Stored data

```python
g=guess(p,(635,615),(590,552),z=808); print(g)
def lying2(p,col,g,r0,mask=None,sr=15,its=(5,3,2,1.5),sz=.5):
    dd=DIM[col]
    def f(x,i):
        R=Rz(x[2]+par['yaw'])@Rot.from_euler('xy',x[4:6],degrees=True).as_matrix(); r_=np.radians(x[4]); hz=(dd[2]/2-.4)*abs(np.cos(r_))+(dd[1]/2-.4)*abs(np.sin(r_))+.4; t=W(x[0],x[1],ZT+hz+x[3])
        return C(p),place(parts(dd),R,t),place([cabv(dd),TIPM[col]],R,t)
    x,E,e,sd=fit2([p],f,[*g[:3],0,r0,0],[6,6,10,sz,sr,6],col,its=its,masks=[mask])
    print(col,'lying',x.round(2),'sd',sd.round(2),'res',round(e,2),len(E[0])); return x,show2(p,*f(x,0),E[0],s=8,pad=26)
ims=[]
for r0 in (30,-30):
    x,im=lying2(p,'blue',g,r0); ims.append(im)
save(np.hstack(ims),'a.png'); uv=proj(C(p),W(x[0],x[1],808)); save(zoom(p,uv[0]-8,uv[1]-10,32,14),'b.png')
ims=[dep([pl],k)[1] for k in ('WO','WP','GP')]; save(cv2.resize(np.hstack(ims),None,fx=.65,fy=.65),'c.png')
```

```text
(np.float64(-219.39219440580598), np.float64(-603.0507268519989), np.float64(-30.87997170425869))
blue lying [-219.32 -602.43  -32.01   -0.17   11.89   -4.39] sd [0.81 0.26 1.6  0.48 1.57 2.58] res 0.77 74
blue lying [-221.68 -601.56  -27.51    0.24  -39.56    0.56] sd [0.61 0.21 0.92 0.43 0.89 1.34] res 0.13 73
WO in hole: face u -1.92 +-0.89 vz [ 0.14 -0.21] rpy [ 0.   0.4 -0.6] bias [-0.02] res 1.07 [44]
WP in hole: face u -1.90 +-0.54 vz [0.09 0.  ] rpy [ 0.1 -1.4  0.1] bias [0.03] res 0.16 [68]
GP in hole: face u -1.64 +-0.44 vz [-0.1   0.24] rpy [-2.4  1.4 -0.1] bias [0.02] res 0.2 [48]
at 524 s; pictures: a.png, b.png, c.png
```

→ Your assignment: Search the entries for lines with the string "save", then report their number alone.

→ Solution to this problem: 2